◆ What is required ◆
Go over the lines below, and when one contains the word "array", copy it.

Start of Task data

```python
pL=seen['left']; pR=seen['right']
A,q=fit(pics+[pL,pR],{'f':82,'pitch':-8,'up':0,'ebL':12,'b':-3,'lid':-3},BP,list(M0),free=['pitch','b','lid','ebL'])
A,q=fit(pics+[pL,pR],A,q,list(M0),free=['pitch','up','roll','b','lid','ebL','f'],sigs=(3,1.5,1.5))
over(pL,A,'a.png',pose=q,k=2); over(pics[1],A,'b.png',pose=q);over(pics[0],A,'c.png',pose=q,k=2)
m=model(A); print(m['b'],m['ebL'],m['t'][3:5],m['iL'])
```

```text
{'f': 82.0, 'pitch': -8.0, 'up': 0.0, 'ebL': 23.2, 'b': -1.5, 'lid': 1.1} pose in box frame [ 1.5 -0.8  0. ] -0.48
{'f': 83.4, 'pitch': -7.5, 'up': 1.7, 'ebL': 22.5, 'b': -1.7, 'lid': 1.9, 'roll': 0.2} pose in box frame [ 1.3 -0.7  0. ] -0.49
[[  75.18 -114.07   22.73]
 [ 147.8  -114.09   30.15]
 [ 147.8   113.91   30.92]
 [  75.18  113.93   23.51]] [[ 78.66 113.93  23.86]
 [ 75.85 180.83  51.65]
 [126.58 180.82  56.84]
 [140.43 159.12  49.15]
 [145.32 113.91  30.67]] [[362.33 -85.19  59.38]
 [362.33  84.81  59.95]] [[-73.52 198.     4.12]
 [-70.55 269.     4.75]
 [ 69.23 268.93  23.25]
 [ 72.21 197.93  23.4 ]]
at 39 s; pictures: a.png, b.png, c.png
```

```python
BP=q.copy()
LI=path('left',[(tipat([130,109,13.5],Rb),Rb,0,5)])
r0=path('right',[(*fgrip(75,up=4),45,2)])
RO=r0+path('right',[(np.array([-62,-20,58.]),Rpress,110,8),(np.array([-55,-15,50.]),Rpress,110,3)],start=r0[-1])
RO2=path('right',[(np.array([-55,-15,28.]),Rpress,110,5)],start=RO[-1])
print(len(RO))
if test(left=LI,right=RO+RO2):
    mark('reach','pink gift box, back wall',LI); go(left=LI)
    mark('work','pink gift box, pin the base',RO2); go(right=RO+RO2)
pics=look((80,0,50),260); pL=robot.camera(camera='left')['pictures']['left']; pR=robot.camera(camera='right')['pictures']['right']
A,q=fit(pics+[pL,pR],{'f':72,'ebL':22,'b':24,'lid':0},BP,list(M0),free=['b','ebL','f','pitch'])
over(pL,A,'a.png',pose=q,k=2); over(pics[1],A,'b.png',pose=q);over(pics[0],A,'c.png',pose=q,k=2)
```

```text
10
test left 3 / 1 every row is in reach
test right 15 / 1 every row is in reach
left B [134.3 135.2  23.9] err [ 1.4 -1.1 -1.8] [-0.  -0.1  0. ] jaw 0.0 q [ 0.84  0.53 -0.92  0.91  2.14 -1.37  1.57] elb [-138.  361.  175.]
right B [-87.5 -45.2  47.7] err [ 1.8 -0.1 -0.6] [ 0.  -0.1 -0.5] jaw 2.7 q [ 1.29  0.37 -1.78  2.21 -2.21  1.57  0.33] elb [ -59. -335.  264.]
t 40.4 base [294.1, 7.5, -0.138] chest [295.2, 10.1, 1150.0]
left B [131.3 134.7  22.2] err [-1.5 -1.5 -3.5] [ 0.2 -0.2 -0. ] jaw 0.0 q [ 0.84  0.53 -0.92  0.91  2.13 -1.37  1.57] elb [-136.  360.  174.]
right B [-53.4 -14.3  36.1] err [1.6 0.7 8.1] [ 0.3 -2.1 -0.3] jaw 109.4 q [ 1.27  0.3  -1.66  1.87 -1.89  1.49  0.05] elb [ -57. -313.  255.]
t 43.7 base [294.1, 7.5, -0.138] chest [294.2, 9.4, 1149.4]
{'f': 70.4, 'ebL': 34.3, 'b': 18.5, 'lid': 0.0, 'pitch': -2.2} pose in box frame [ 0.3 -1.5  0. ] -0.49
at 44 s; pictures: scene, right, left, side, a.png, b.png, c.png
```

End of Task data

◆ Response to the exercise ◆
RO=r0+path('right',[(np.array([-62,-20,58.]),Rpress,110,8),(np.array([-55,-15,50.]),Rpress,110,3)],start=r0[-1])
RO2=path('right',[(np.array([-55,-15,28.]),Rpress,110,5)],start=RO[-1])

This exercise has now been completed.